Another way to model this is to determine an acceptable success rate % and determine the required retirement portfolio investment amount that way. In my opinion, a 95% success level is more than reasonable given it is extremely unlikely I will invest my entire retirement portfolio in equities at the height of a market bubble. I then conducted an analysis using the same annual expenditure and age of death values as in the table above:
Based on these results, if I plan to spend $35,000 per year I only need ~$950k in retirement savings whereas spending $55,000 per year would require a retirement portfolio of ~$1.5 million.
For the last decade of traveling, I have sought to spend less than $100 per day on average. In 2015, my total expenses were less than $30k and I lived a very good lifestyle without being frugal. If you don’t believe me, check out my year in review. I actually believe the $30k I spent in 2015 is significantly more than I would spend if I traveled less, rented accommodation by the month instead of the day, and cooked for myself instead of regularly eating out.
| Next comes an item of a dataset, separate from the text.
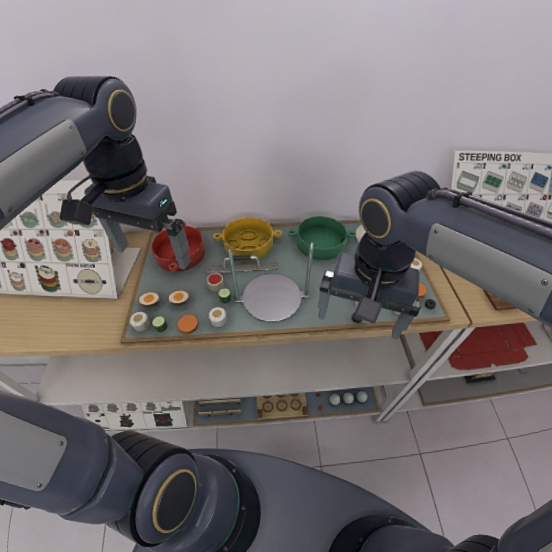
The problem with using $30k as my base spending requirement is that I was not spending any money to maintain a home or car in 2015. Eventually, I do want to settle down somewhere and while I can exclude the purchase cost of my home from my portfolio’s capital requirement quite easily, the ongoing utility, maintenance, and taxes could easily add $5k/year to my living expenses.
Further, if I have a family I will need to ensure I have enough to support raising children, putting them through university, and going on family trips. The costs of children could easily surpass $10k/year but since I fully support minimalism and free-range parenting I can assure you my kids will not be spoiled with costly brand name clothing or electronics and instead enjoy the freedom of the great outdoors.
Based on these considerations, I believe a minimum annual income of $45k is a reasonable estimate for my income needs. Therefore, to ensure I succeed in reaching financial independence by 35, I will want a portfolio of around $1.25 million by the time I’m 35 to gain Financial Independence then.
You may scoff at $45k and think it is too low but remember this is the minimum amount I will be able to spend each year and still live off my investments. If the market performs well I could have a portfolio that grows to $30 million plus!
If you’re having a hard time understanding how my FireCalc model works, I’ve provided an example of this scenario below:
What the model shows is that over 85 historic periods, my retirement with $45k in annual expenditure would have succeeded 83 out of 85 times (97.6%). It also shows that my portfolio would have grown to an average of $12,641,689 with a maximum of $39,821,422 by the end of my retirement after accounting for CPI inflation. Of course, I don’t care how much money is left when I’m dead but I do like how many scenarios are reaching $4-6 million by the time I’d be in my early 60s.
Based on the above, I’m targeting saving $1.25 million, plus the additional capital I may want for a home or to start a hobby business in retirement.